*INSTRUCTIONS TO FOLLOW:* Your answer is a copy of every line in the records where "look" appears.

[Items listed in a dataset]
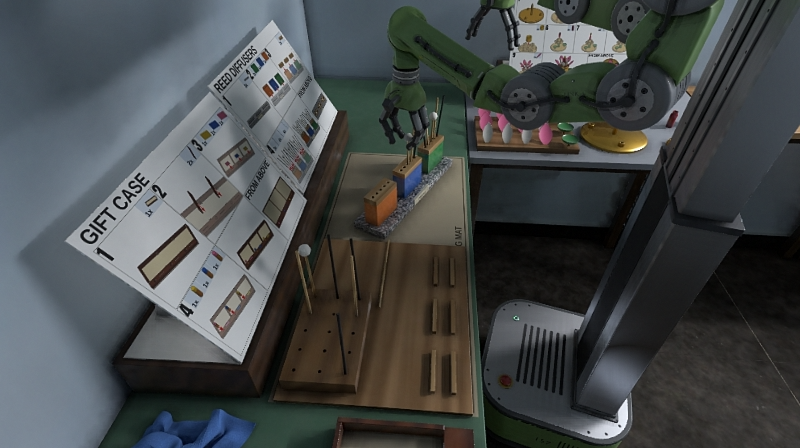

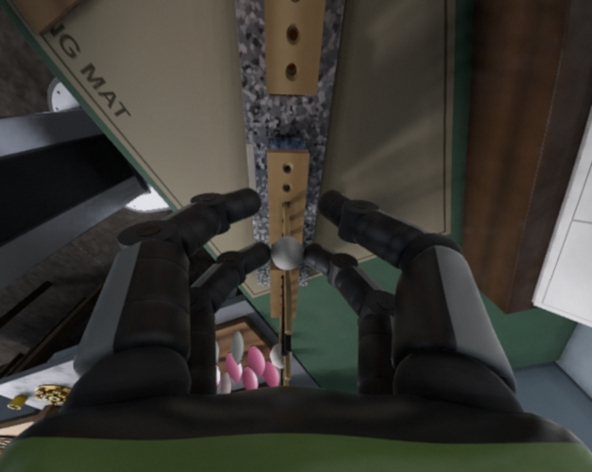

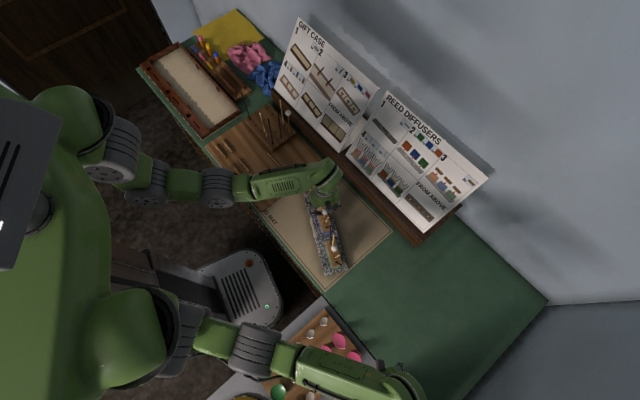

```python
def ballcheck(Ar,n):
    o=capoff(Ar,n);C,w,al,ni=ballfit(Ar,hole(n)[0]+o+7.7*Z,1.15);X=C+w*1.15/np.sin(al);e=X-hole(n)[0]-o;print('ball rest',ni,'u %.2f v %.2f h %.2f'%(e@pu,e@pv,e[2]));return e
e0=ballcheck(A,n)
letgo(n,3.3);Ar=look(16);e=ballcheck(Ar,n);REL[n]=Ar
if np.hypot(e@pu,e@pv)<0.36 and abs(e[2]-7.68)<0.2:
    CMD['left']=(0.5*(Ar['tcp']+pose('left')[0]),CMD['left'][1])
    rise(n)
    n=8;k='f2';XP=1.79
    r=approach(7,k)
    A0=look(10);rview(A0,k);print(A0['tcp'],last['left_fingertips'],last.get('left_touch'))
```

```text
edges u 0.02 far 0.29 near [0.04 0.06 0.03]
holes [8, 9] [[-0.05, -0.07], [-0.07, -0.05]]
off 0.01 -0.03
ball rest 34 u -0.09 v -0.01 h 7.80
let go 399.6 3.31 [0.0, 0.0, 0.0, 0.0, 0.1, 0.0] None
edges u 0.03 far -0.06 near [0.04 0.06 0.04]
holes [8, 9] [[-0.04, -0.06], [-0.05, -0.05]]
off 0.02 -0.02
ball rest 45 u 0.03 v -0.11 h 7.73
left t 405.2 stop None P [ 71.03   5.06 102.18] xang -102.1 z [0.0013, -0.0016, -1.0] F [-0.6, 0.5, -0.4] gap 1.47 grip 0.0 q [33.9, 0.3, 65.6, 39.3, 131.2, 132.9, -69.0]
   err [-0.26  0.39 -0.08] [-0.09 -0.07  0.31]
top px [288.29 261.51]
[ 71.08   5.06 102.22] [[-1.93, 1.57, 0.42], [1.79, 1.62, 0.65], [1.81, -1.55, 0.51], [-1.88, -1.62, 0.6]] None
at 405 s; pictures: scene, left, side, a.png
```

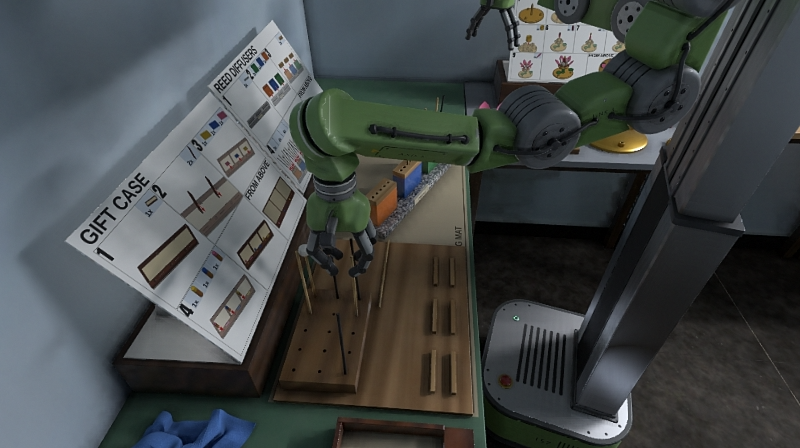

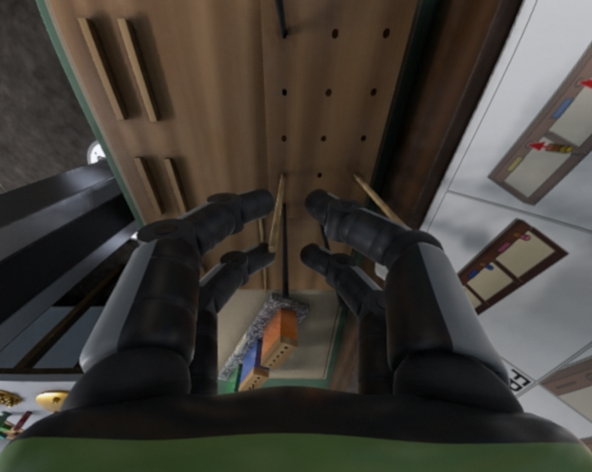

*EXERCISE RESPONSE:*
letgo(n,3.3);Ar=look(16);e=ballcheck(Ar,n);REL[n]=Ar
    A0=look(10);rview(A0,k);print(A0['tcp'],last['left_fingertips'],last.get('left_touch'))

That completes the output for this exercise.